Ensuite, c’est promis, je continuerai à faire chorus, mais plus comme au cours de l’année écoulée. Peut-être moins en « échanson de la chanson » (comme m’a surnommé une bien aimable lectrice) qu’en « veilleur » (comme m’appelle toujours, ici, l’excellent « chantauteur » Jean-Louis Bergère) de la plus haute tour, si je peux me permettre cette évocation rimbaldienne (« Qu’il vienne, qu’il vienne / Le temps dont on s’éprenne »), histoire de faire un clin d’œil à la grande Colette Magny. Ce qu’en d’autres termes un (autre) grand Jacques de la chanson traduisait ainsi : « Il nous faut des porteurs de parole avec des chenilles d’acier dans la tête / La vérité, la vérité comme si la vie en dépendait / Je vous dis qu’il est temps… Que se lèvent ici ceux qui ont de l’esprit pionnier dans la tête / Il va falloir dès ce soir tout recommencer. »
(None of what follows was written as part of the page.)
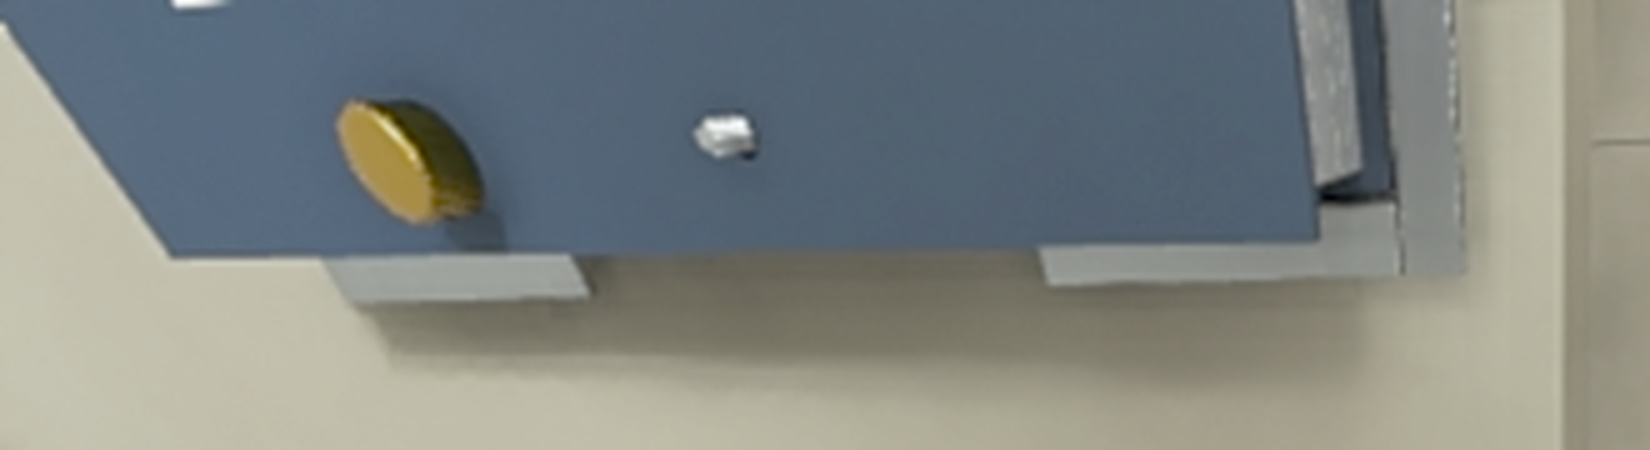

Un conseil encore, après ces mots incandescents d’un rare « porteur de parole » (bel et bien vivant, mais ô combien occulté médiatiquement), ami(e) de Paroles et Musique, de Chorus et de Si ça vous chante (successivement ou séparément), en un mot ami(e) de la chanson ? Plutôt un vœu pour l’année nouvelle, extrait du titre éponyme de l’album d’un autre grand poète (vivant !) de la chanson, distingué en 1976 (par le « Prix des Critiques de Variétés ») : « Astique-nous donc tous tes cuivres / Et que ça flambe en tes châteaux / Fous ton minerai ciel ouvert / Et fais-lui cracher ses pépites » ; bref, Rêve ou meurs ! Le même cri du cœur, la même espérance folle, là encore (les grands artistes n’ayant fait que filer au fil du temps la même métaphore de la chaîne aux maillons solidaires dont on a déjà parlé et reparlé ici), de l’Homme de la Mancha de la chanson française : « Brûle encore, bien qu’ayant tout brûlé / Brûle encore, même trop, même mal / Pour atteindre à s’en écarteler / Pour atteindre l’inaccessible étoile. »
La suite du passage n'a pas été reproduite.